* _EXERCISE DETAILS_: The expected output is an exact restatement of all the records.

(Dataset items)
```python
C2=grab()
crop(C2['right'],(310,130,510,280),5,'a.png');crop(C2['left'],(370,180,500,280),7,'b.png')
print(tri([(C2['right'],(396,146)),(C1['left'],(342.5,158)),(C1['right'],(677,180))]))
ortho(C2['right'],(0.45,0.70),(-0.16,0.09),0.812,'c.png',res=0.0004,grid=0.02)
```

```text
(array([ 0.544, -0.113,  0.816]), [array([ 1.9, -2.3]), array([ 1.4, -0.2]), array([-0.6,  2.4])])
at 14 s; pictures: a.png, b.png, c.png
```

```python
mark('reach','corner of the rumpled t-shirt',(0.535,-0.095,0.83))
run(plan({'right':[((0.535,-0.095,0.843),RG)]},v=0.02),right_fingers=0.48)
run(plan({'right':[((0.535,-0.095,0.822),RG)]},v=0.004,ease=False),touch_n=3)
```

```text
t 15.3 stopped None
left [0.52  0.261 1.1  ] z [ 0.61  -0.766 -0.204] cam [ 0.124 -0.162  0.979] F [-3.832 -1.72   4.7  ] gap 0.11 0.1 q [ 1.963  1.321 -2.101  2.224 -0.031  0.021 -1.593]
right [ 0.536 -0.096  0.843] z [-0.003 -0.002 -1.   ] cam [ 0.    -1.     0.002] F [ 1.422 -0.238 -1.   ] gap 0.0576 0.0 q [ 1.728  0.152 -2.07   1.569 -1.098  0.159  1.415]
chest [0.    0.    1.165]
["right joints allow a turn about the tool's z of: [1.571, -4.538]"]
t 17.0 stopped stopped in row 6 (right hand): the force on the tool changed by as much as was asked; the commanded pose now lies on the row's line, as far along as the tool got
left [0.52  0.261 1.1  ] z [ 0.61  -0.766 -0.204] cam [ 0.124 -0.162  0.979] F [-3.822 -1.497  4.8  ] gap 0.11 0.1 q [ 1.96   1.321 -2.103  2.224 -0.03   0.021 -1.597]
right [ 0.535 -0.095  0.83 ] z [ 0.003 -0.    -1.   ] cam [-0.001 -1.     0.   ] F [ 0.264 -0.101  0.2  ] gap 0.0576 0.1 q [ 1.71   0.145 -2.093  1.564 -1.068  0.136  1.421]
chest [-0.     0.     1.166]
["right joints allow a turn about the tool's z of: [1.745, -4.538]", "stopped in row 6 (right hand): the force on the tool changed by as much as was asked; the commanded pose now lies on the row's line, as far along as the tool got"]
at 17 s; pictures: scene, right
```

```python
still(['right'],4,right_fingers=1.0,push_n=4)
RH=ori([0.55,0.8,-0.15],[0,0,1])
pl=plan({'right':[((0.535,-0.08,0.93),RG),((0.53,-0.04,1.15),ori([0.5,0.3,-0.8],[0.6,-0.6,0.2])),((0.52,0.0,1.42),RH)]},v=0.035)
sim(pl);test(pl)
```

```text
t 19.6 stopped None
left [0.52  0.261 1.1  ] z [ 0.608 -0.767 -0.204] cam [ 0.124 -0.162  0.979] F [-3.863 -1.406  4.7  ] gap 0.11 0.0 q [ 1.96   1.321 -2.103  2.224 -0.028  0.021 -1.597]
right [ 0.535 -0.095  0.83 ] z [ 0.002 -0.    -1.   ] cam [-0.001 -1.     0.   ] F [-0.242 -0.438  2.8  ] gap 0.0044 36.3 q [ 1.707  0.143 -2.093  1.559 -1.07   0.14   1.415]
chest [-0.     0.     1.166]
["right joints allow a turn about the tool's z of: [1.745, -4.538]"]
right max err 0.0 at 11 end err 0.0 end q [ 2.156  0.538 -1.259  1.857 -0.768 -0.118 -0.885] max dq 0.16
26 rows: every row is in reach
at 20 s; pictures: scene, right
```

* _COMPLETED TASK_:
```python
C2=grab()
crop(C2['right'],(310,130,510,280),5,'a.png');crop(C2['left'],(370,180,500,280),7,'b.png')
print(tri([(C2['right'],(396,146)),(C1['left'],(342.5,158)),(C1['right'],(677,180))]))
ortho(C2['right'],(0.45,0.70),(-0.16,0.09),0.812,'c.png',res=0.0004,grid=0.02)
```

```text
(array([ 0.544, -0.113,  0.816]), [array([ 1.9, -2.3]), array([ 1.4, -0.2]), array([-0.6,  2.4])])
at 14 s; pictures: a.png, b.png, c.png
```

```python
mark('reach','corner of the rumpled t-shirt',(0.535,-0.095,0.83))
run(plan({'right':[((0.535,-0.095,0.843),RG)]},v=0.02),right_fingers=0.48)
run(plan({'right':[((0.535,-0.095,0.822),RG)]},v=0.004,ease=False),touch_n=3)
```

```text
t 15.3 stopped None
left [0.52  0.261 1.1  ] z [ 0.61  -0.766 -0.204] cam [ 0.124 -0.162  0.979] F [-3.832 -1.72   4.7  ] gap 0.11 0.1 q [ 1.963  1.321 -2.101  2.224 -0.031  0.021 -1.593]
right [ 0.536 -0.096  0.843] z [-0.003 -0.002 -1.   ] cam [ 0.    -1.     0.002] F [ 1.422 -0.238 -1.   ] gap 0.0576 0.0 q [ 1.728  0.152 -2.07   1.569 -1.098  0.159  1.415]
chest [0.    0.    1.165]
["right joints allow a turn about the tool's z of: [1.571, -4.538]"]
t 17.0 stopped stopped in row 6 (right hand): the force on the tool changed by as much as was asked; the commanded pose now lies on the row's line, as far along as the tool got
left [0.52  0.261 1.1  ] z [ 0.61  -0.766 -0.204] cam [ 0.124 -0.162  0.979] F [-3.822 -1.497  4.8  ] gap 0.11 0.1 q [ 1.96   1.321 -2.103  2.224 -0.03   0.021 -1.597]
right [ 0.535 -0.095  0.83 ] z [ 0.003 -0.    -1.   ] cam [-0.001 -1.     0.   ] F [ 0.264 -0.101  0.2  ] gap 0.0576 0.1 q [ 1.71   0.145 -2.093  1.564 -1.068  0.136  1.421]
chest [-0.     0.     1.166]
["right joints allow a turn about the tool's z of: [1.745, -4.538]", "stopped in row 6 (right hand): the force on the tool changed by as much as was asked; the commanded pose now lies on the row's line, as far along as the tool got"]
at 17 s; pictures: scene, right
```

```python
still(['right'],4,right_fingers=1.0,push_n=4)
RH=ori([0.55,0.8,-0.15],[0,0,1])
pl=plan({'right':[((0.535,-0.08,0.93),RG),((0.53,-0.04,1.15),ori([0.5,0.3,-0.8],[0.6,-0.6,0.2])),((0.52,0.0,1.42),RH)]},v=0.035)
sim(pl);test(pl)
```

```text
t 19.6 stopped None
left [0.52  0.261 1.1  ] z [ 0.608 -0.767 -0.204] cam [ 0.124 -0.162  0.979] F [-3.863 -1.406  4.7  ] gap 0.11 0.0 q [ 1.96   1.321 -2.103  2.224 -0.028  0.021 -1.597]
right [ 0.535 -0.095  0.83 ] z [ 0.002 -0.    -1.   ] cam [-0.001 -1.     0.   ] F [-0.242 -0.438  2.8  ] gap 0.0044 36.3 q [ 1.707  0.143 -2.093  1.559 -1.07   0.14   1.415]
chest [-0.     0.     1.166]
["right joints allow a turn about the tool's z of: [1.745, -4.538]"]
right max err 0.0 at 11 end err 0.0 end q [ 2.156  0.538 -1.259  1.857 -0.768 -0.118 -0.885] max dq 0.16
26 rows: every row is in reach
at 20 s; pictures: scene, right
```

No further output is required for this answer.